Unfortunately, many consumers have the impression there is nothing they can do to change the information on their credit reports.
This is not true.
Federal law gives you the right to have misinformation on your reports corrected or deleted entirely from your file.
You are the watchdog of your own credit history - the person ultimately responsible for assuring that your credit report is an accurate representation of your credit history.
FCRA gives you the right to contact credit bureaus directly and dispute items on your reports.
You can dispute any and all items that are inaccurate, untimely, misleading, biased, incomplete or unverifiable (questionable items).
If the bureaus cannot verify that the information on their reports is 100% correct, then those items must be deleted from your credit report.
That is the law.
Disputing items on your credit report should be easy, but the credit reporting companies and the creditors treat consumers like a nuisance.
As a result, most consumers give up when they hit the first obstacle, long before they ever see results.
Let's fact it.
Who has the time to study relevant credit repair laws and formulate a statute-based plan of attack?
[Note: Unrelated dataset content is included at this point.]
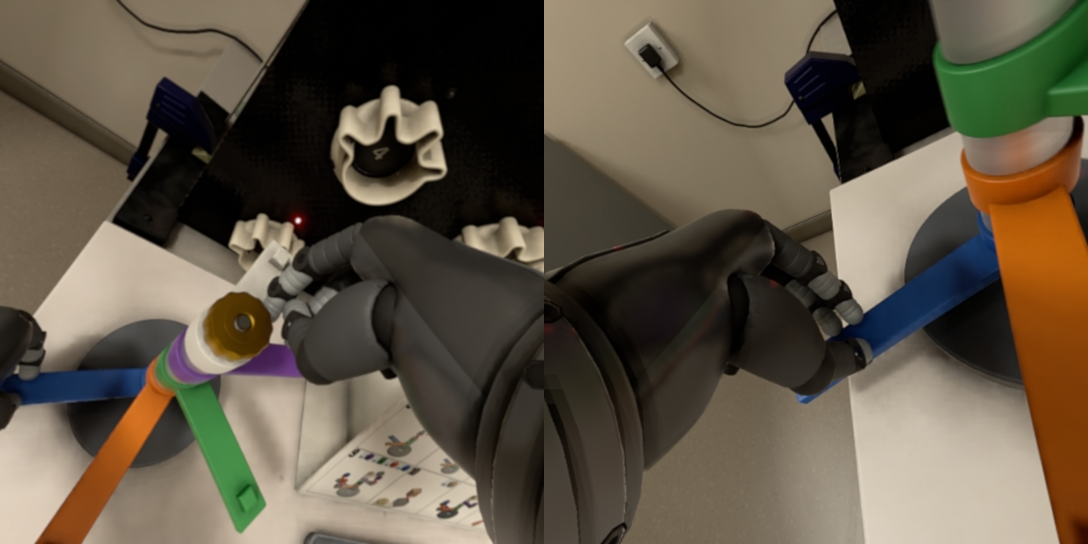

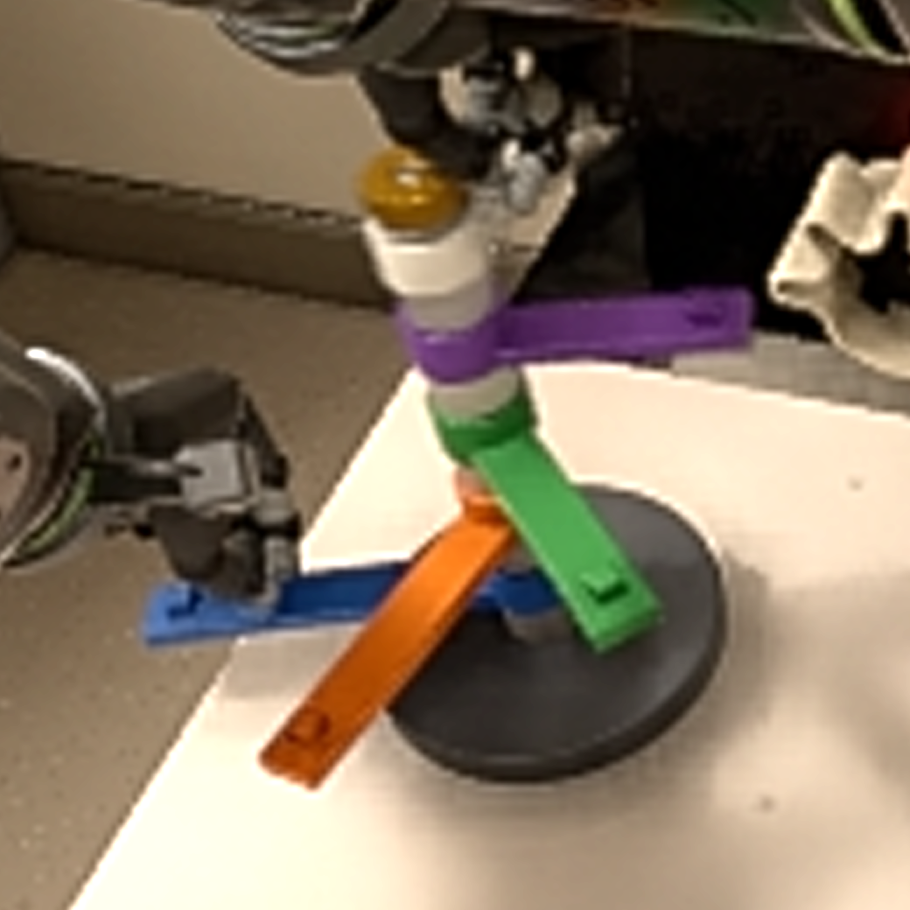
Defending your credit rights since 1991, Lexington Law, the country's biggest credit repair law firm, has the knowledge and experience needed to help you fix the questionable items in your credit report.
From bankruptcies to charge-offs to tax liens, Lexington Law credit repair lawyers have successfully challenged virtually every credit problem under the sun-and deleted over 600,000 items from its clients' credit reports in 2007 alone.
That's more than 50,000 negative items deleted from consumers' credit reports each and every month.
Lexington Law has become the trusted leader in credit report repair because they believe in the credit repair law and are committed to their clients' success.
That, coupled with knowledge and years of experience in the credit repair field, has led to Lexington Law to achieve amazing results for thousands who have good credit who never thought they could.